Chapter 2 will cover the transition period from port opening in 1876 to the end of colonial period in 1945.

In 1876, Chosŏn Dynasty Korea, which had confined its diplomatic and trade relations with China as a tributary state only, was forced by the Japanese to open its door to the Japan and Western nations. Korea signed unequal trade treaties with Japan, China and nine Western nations within the next two decades, letting into Korea their diplomats to establish legations and traders to open commercial businesses and take over mines. At the same time, Korea became an independent kingdom, Imperial Korea, free from Chinese domination and influence, and began reforming efforts, replacing Confucian institutions adopted from China with those imported from the West via Japan and undertaking kŭndaehwa (modernization) projects with a focus on expansion of a new (Western) educational system and industrial development in order to catch up with the West and Japan.

The kŭndaehwa efforts Korea came under control of Japan in 1905 when Korea became its protectorate. What Korea could do under the influence the Protectorate Regime was mainly legislating numerous reform measures to make Korea more institutionally compatible with Japan and to stall the spread of anti-Japanese sentiment among Koreans and foster pro-Japanese sentiments.

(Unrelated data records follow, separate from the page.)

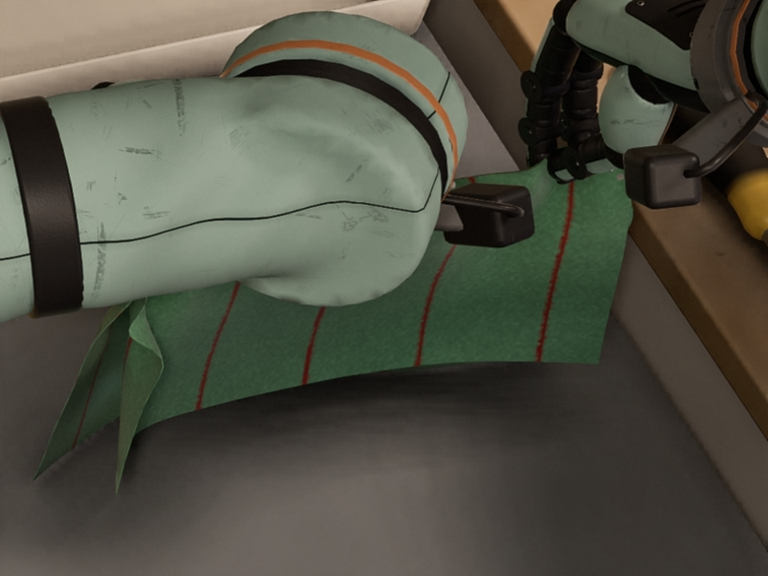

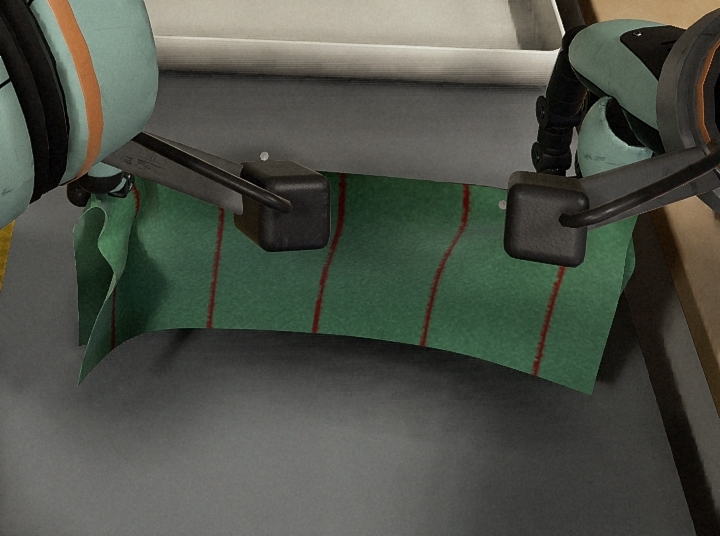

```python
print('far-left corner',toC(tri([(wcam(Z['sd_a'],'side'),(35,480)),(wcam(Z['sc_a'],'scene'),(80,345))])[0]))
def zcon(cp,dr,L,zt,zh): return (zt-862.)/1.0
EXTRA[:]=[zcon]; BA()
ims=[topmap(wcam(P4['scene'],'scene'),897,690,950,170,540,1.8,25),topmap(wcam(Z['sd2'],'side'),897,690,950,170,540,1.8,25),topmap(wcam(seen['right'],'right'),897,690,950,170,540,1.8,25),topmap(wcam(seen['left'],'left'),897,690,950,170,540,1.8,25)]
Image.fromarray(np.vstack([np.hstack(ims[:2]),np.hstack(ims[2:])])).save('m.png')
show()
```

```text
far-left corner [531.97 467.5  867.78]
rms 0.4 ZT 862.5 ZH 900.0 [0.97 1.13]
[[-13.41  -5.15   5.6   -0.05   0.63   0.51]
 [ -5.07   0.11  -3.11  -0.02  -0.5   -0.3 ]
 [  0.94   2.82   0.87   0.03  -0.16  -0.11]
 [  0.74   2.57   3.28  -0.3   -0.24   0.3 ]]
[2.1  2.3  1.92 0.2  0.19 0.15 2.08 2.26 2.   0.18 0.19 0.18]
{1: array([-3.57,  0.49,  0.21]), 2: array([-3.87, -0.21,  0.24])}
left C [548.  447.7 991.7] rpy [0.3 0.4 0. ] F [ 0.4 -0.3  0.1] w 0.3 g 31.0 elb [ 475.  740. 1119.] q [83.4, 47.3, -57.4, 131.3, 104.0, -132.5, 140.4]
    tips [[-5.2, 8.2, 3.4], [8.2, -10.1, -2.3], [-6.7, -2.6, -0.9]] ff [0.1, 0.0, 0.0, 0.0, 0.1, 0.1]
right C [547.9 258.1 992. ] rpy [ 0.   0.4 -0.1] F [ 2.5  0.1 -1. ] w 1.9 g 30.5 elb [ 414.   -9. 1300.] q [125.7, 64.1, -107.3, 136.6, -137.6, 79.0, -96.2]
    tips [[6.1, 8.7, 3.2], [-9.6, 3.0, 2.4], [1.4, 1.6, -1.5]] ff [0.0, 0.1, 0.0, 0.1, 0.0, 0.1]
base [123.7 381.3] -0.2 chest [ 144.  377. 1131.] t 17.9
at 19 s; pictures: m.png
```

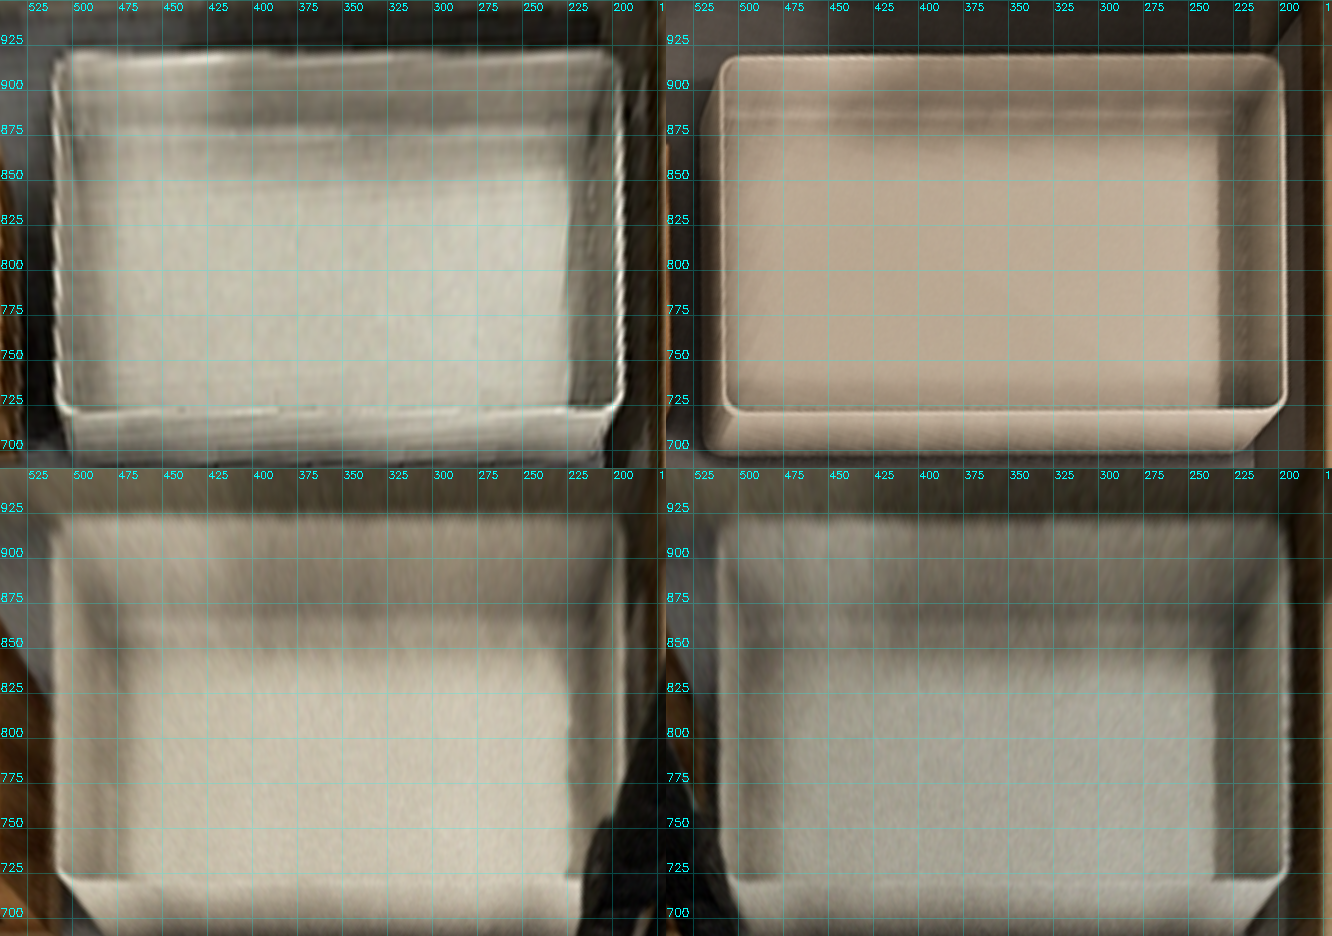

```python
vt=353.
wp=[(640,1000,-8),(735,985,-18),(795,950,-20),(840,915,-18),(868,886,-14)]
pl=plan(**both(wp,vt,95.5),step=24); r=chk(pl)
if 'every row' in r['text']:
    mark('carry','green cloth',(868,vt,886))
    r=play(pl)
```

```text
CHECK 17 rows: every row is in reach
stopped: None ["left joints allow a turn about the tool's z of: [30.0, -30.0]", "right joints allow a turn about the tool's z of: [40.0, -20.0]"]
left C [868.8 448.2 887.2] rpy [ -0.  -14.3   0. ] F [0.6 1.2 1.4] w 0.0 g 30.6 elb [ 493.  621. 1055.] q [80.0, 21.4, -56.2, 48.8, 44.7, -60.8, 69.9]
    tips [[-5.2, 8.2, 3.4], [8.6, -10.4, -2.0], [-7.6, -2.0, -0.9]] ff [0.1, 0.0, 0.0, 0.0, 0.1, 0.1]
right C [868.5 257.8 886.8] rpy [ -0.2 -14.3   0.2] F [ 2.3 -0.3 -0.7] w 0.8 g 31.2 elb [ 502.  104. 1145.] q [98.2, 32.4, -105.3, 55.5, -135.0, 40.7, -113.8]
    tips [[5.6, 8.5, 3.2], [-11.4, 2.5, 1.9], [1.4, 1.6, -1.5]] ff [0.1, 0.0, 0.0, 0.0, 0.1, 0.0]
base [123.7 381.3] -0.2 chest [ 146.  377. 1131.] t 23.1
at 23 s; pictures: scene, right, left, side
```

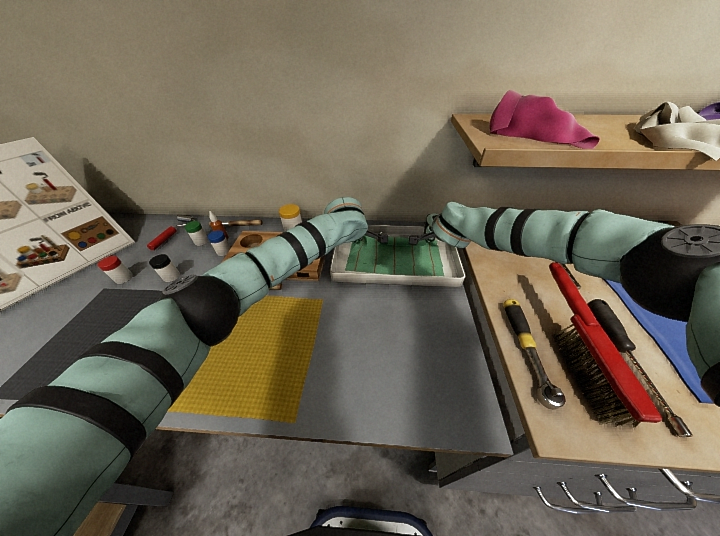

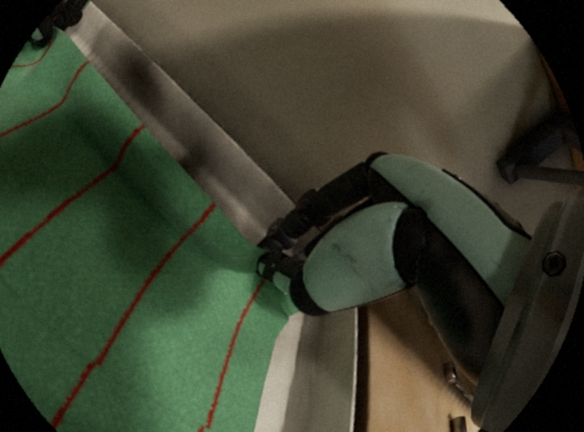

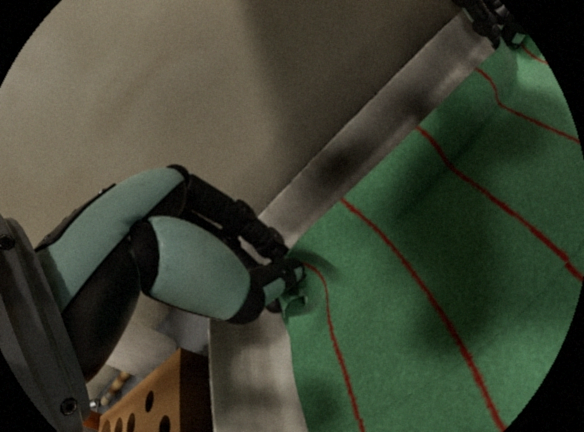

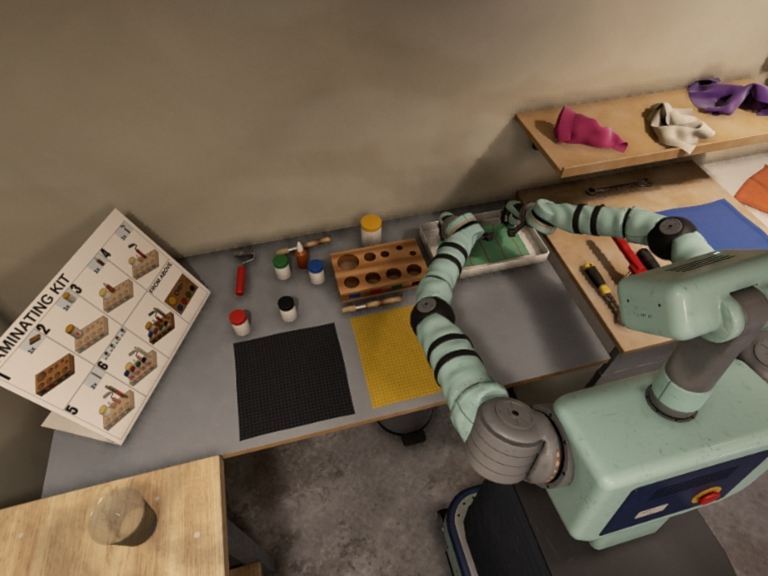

During the colonial period (1910–1945), Korea went through limited kŭndaehwa as a peripheral part of the Japanese empire in its scheme of building the Great Asia Sphere. The colonial government began with the major land survey in order to assess the actual amount of land that could be taxable for the purpose of increasing the government revenue. It then launched the Rice Increase Plan in 1920, the prime objective of which was to solve the rice shortage problem in Japan. With the start of Japan’s invasion into Manchuria in 1931, Korea was called on to participate in its war efforts through industrialization focused on the development of war industry.